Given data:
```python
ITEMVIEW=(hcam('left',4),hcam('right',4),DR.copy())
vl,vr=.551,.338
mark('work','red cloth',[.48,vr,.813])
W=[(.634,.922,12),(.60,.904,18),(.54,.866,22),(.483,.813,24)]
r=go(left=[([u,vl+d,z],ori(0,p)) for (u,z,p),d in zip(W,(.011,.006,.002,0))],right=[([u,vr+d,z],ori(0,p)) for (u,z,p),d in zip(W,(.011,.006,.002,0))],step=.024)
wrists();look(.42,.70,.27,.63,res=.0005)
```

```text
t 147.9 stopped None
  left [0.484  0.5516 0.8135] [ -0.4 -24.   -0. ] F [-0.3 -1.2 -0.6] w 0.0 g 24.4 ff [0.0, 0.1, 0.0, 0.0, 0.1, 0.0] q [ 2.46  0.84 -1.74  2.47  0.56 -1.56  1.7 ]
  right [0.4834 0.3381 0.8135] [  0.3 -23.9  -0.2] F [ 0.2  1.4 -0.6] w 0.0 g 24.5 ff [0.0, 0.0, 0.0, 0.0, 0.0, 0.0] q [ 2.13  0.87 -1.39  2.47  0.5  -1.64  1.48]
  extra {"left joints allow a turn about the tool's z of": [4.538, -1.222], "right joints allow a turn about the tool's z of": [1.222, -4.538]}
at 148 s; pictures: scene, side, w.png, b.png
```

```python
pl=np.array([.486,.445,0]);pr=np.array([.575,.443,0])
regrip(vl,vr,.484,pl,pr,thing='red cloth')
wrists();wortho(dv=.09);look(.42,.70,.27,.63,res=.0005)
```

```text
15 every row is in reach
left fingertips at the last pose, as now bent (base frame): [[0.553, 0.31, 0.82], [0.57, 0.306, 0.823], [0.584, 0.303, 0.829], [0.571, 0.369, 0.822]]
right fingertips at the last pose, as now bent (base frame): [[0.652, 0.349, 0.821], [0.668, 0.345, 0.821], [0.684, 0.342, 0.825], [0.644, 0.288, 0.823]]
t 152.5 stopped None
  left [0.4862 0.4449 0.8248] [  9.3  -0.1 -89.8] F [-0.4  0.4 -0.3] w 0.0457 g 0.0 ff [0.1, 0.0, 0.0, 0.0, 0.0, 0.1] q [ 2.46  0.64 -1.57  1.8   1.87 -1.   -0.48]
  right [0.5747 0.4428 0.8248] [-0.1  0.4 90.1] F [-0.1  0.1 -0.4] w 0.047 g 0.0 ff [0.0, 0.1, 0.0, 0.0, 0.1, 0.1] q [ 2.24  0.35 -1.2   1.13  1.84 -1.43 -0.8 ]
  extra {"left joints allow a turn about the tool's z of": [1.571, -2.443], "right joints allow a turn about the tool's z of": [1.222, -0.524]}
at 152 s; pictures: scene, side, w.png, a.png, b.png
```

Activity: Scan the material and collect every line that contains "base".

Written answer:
left fingertips at the last pose, as now bent (base frame): [[0.553, 0.31, 0.82], [0.57, 0.306, 0.823], [0.584, 0.303, 0.829], [0.571, 0.369, 0.822]]
right fingertips at the last pose, as now bent (base frame): [[0.652, 0.349, 0.821], [0.668, 0.345, 0.821], [0.684, 0.342, 0.825], [0.644, 0.288, 0.823]]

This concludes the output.